Design/methodology/approach
SSB characteristics, based on resource dependence theory, influence tax avoidance, including SSB size, educational level, expertise, reputation, remuneration and turnover. The samples were obtained from Islamic banks in Indonesia and Malaysia (2010–2020) using the data panel method.
Findings
Islamic banks avoid taxes through the effective tax rate and book tax difference. SSBs who have more expertise play a role in investigating the complexity of tax avoidance, and SSB reputation, who is a member of the Islamic bank regulator, understands immorality, resulting in reduced tax avoidance. Moreover, the recruitment system has been effective, as SSBs with more expertise have become more prevalent.

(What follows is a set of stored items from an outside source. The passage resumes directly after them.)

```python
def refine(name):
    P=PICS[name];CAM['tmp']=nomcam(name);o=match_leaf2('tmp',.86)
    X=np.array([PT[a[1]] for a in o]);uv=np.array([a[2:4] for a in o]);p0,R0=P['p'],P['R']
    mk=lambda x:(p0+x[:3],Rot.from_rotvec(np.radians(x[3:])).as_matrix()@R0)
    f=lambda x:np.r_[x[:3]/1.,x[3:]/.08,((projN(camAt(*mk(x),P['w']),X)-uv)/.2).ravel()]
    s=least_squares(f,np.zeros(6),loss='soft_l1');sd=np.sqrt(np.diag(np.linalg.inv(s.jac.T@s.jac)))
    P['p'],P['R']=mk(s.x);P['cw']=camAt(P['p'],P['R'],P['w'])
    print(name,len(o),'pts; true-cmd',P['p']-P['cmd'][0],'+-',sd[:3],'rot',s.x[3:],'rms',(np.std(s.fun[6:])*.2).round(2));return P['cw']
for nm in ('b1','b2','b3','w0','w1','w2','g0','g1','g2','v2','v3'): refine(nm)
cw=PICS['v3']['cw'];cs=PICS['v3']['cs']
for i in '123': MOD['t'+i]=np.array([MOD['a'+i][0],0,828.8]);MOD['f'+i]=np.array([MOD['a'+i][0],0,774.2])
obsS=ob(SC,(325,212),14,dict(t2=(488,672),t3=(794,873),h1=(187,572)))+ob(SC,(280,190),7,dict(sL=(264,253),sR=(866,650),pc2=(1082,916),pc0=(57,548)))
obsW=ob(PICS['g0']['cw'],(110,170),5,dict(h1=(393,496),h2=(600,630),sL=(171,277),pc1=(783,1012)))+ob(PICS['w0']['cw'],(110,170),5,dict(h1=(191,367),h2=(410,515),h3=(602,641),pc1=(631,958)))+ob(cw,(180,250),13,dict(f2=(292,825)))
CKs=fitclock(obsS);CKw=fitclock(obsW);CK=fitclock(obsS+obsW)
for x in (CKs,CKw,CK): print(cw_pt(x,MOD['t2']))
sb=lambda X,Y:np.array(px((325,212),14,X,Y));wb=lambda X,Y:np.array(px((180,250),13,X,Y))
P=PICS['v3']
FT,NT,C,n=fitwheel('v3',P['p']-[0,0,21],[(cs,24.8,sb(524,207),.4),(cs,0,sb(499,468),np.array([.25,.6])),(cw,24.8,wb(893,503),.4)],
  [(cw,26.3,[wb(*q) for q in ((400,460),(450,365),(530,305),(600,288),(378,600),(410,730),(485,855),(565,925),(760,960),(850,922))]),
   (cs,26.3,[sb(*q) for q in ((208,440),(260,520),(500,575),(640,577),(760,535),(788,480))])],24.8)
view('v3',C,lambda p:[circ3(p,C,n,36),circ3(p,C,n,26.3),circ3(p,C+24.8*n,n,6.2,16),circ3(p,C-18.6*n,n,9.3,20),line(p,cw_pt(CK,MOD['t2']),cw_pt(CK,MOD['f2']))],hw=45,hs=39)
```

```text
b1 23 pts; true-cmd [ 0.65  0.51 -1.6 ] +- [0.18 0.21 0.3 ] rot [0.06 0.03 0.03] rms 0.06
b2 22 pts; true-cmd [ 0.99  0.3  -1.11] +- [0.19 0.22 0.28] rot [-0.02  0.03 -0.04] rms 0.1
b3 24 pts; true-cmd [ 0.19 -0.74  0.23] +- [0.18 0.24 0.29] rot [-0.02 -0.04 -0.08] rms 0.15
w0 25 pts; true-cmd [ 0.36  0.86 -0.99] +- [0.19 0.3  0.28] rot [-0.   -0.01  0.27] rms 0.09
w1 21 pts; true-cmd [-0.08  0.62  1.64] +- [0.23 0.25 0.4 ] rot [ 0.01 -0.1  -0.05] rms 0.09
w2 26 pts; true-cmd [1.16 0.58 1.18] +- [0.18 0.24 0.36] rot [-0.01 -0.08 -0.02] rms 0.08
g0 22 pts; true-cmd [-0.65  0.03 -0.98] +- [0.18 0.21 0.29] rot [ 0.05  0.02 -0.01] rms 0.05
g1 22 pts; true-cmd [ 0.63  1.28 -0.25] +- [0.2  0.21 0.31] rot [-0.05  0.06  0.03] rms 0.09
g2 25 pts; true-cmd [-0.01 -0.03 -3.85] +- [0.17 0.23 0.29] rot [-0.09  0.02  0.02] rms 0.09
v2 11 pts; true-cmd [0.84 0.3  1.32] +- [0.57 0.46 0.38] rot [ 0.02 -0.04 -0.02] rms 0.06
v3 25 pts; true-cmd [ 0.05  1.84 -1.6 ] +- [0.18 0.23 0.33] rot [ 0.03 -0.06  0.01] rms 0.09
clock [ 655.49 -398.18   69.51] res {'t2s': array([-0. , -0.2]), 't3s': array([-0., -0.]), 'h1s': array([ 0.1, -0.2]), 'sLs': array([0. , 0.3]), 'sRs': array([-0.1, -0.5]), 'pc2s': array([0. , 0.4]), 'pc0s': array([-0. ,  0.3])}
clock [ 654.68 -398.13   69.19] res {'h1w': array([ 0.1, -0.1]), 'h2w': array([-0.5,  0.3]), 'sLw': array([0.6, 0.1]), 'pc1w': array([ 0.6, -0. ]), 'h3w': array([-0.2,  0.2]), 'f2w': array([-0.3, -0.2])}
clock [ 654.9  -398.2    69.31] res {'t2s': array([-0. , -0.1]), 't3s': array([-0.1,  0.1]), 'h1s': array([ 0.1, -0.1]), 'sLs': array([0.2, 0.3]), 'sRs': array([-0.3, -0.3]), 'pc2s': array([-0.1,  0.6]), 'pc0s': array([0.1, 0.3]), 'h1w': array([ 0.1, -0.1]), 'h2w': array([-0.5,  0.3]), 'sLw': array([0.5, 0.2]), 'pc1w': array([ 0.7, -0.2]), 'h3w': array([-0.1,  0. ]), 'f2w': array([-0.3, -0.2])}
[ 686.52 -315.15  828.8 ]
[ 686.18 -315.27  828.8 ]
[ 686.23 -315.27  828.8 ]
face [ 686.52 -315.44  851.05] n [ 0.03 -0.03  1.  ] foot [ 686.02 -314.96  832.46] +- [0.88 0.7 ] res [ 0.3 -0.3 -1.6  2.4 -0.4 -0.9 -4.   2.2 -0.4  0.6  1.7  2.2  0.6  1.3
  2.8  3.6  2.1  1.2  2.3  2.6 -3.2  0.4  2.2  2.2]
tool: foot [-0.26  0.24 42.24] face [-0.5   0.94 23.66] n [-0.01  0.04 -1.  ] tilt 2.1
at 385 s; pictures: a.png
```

Meanwhile, SSB from a Shari’ah background works only in regulated areas, simplifying Shari’ah compliance, in particular, attestation of financial reporting. A heavy workload is created by cross-membership, resulting in the neglect of the immoral value of tax avoidance. The calculation of tax avoidance also includes remuneration and bank assets.
Practical implications
Given the uniqueness of Islamic banks contributing to social welfare, tax regulators need to review the appropriateness of fees that can be treated as taxes. Tax regulators can join hands with Islamic bank regulators on this review.
Originality/value
To the best of the authors’ knowledge, this study is one of the first to examine the characteristics of SSBs and Islamic banks on tax avoidance. Separating Islamic banks by country enriches the analysis.